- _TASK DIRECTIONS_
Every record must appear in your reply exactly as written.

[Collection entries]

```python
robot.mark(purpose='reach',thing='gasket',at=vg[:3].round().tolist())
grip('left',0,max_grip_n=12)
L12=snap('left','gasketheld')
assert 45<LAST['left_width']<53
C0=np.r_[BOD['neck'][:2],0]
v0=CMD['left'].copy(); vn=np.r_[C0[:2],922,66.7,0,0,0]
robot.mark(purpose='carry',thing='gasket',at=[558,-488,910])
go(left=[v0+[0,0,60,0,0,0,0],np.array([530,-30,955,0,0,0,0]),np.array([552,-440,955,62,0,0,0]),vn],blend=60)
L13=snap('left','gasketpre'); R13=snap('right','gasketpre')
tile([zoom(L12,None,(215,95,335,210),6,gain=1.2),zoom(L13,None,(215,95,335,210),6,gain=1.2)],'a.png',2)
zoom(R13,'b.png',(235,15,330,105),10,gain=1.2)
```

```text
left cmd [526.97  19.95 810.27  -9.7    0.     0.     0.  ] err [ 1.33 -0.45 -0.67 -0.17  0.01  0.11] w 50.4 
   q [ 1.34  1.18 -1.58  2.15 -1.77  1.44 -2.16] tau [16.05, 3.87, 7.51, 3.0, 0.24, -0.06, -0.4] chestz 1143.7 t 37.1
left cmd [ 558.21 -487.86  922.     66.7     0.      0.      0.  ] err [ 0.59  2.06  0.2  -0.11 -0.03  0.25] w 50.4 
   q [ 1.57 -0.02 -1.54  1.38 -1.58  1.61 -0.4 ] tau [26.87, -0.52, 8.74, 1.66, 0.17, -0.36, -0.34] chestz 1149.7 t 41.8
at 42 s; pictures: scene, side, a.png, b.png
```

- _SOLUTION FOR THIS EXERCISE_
```python
robot.mark(purpose='reach',thing='gasket',at=vg[:3].round().tolist())
grip('left',0,max_grip_n=12)
L12=snap('left','gasketheld')
assert 45<LAST['left_width']<53
C0=np.r_[BOD['neck'][:2],0]
v0=CMD['left'].copy(); vn=np.r_[C0[:2],922,66.7,0,0,0]
robot.mark(purpose='carry',thing='gasket',at=[558,-488,910])
go(left=[v0+[0,0,60,0,0,0,0],np.array([530,-30,955,0,0,0,0]),np.array([552,-440,955,62,0,0,0]),vn],blend=60)
L13=snap('left','gasketpre'); R13=snap('right','gasketpre')
tile([zoom(L12,None,(215,95,335,210),6,gain=1.2),zoom(L13,None,(215,95,335,210),6,gain=1.2)],'a.png',2)
zoom(R13,'b.png',(235,15,330,105),10,gain=1.2)
```

```text
left cmd [526.97  19.95 810.27  -9.7    0.     0.     0.  ] err [ 1.33 -0.45 -0.67 -0.17  0.01  0.11] w 50.4 
   q [ 1.34  1.18 -1.58  2.15 -1.77  1.44 -2.16] tau [16.05, 3.87, 7.51, 3.0, 0.24, -0.06, -0.4] chestz 1143.7 t 37.1
left cmd [ 558.21 -487.86  922.     66.7     0.      0.      0.  ] err [ 0.59  2.06  0.2  -0.11 -0.03  0.25] w 50.4 
   q [ 1.57 -0.02 -1.54  1.38 -1.58  1.61 -0.4 ] tau [26.87, -0.52, 8.74, 1.66, 0.17, -0.36, -0.34] chestz 1149.7 t 41.8
at 42 s; pictures: scene, side, a.png, b.png
```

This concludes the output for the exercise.